Because of this, several guidelines have recently rejected the use of PTZ as a carbapenem-sparing agent in ESBL-producing infections.
The study showed that ASTar can provide MIC of PTZ on the same working day as detecting an E. coli-positive blood culture, with strong concordance to reference, even in isolates that pose difficulties with other commercial devices. With this improvement in the accuracy of piperacillin/tazobactam sensitivity, this combination could be re-evaluated for use in ESBL-producing infections.
Looking to the future
At Q-linea, it has been an exciting year where the company has expanded its operations throughout Europe, securing multiple distribution partnerships in the UK, France, Norway and Poland, and formed a legal entity in Italy to accelerate the commercialisation of ASTar.

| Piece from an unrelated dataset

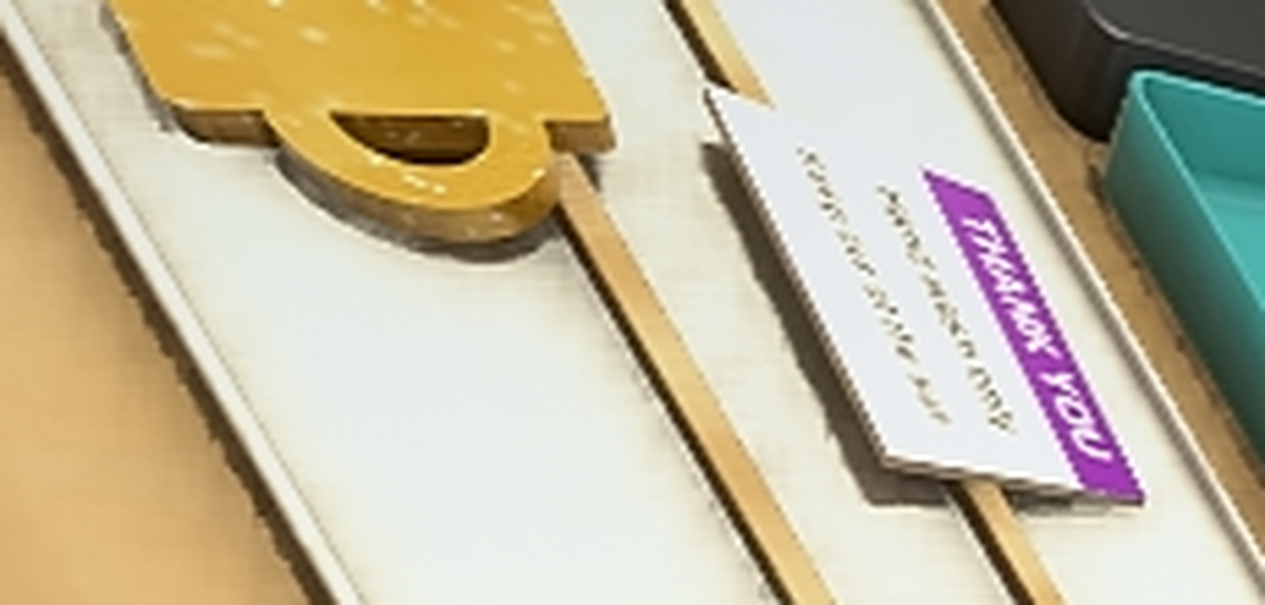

Q-linea is also gaining momentum in the US, having completed its FDA clinical trials, and begun expanding its commercial organisation there. Several ASTar evaluations and studies have been completed and others are ongoing in several geographies. It is evident that increasing AMR and the impact it has on the treatment of infectious diseases is a global issue causing millions of potentially avoidable deaths and driving up the cost of healthcare. To tackle challenges like AMR and improve the management of septic patients, rapid AST is becoming an essential component in every diagnostics lab, and the strong interest we have seen so far shows that ASTar is ideally fitted for this cause.
Q-linea has confidence that the continuous refinement of the ASTar system helps to future-proof healthcare and will help to ensure that antibiotics continue to be an effective treatment option for future generations.